Áustria ameaça fechar fronteira com Itália por crise imigratória

Áustria quer que Roma faça controle no fluxo imigratório

Em 2015, imigrantes foram bloqueados na passagem entre Áustria e Itália
Em 2015, imigrantes foram bloqueados na passagem entre Áustria e Itália (foto: EPA)
20:34, 07 AbrBOLZANO E BERLIM ZGT

(ANSA) - A Áustria ameaça fechar a fronteira com a Itália se o governo de Roma não tomar medidas efetivas para controlar a chegada de imigrantes, que deve ter seu ápice nos próximos meses.

 

"A Itália não pode contar com o fato de que [a passagem de] Brennero permaneça aberto se chegar um fluxo incontrolado de imigrantes. Como fizeram os países da rota balcânica, Eslovênia, Croácia e Macedônia, queremos informar também à Itália sobre as medidas que tomaremos se houver um fluxo incontrolável de imigrantes da Itália para a Áustria", afirmou a ministra do Interior, Johanna Mikl-Leitner, à agência de notícias local APA.

 

A representante do governo austríaco fará uma viagem nesta sexta-feira (08) para Roma onde se reunirá com seu homólogo italiano, Angelino Alfano, para debater assuntos referentes ao tema.

 

Segundo Mikl-Leitner, seu país quer saber quais são as medidas que estão sendo tomadas pelas autoridades italianas para o "problema". Pelos cálculos dos governantes, o número de estrangeiros para 2016 pode "dobrar" se nenhuma medida for tomada.

 

A partir de março até dezembro, a Itália volta a ter destaque entre os países que recebem imigrantes ilegais por ser o período em que as águas do Mar Mediterrâneo estão em melhores condições do que no início do ano.

 

Quem também comentou o caso foi o ministro das Relações Exteriores de Viena, Sebastian Kurz, que foi para a região de Bolzano em um encontro com governadores locais.
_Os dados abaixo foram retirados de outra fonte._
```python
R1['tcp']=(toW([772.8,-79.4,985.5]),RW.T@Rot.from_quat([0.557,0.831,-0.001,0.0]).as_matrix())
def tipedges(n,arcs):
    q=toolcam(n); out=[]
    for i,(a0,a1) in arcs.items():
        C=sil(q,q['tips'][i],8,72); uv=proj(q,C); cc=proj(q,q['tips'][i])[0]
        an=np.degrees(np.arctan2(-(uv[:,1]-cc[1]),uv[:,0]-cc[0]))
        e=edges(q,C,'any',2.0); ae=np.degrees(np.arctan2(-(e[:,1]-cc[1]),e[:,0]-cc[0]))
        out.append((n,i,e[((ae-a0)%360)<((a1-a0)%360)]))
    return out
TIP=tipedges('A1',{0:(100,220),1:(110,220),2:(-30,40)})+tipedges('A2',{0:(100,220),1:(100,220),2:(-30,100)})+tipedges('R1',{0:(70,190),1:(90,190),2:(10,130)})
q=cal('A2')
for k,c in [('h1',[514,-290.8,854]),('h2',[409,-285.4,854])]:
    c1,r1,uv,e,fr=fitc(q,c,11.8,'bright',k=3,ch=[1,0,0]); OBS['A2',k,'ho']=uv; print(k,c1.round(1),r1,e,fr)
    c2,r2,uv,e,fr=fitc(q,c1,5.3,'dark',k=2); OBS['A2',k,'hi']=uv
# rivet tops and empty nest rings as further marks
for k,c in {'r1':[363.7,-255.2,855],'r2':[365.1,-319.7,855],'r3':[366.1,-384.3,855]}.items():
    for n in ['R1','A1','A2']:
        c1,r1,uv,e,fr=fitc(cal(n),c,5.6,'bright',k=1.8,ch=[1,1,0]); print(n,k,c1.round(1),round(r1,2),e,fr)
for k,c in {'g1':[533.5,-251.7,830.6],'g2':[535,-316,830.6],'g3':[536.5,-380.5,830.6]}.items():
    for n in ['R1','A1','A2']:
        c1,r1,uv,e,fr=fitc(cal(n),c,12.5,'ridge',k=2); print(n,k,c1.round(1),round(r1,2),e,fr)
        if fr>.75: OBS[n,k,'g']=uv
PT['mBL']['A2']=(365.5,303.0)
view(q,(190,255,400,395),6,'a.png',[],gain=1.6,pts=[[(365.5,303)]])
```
Para ele, é preciso que Roma entenda que o "deixar passar" de deslocados "não resolver o problema, só o aumenta".

 

"A Áustria não pode permitir um novo 2015, quando acolheu 90 mil pessoas. Em comparação, é como se a Itália recebesse em um ano 600 mil pessoas. Estou convicto de que os controles em Brennero ainda podem ser evitados, mesmo se a Europa quiser e introduzir verdadeiros controles ao longo das fronteiras", ressaltou.

 

Só em 2015, a Itália foi porta de entrada para mais de 150 mil pessoas que fugiam das guerras, da miséria e de perseguições, especialmente, de países do norte da África, do Afeganistão e do Iraque. (ANSA)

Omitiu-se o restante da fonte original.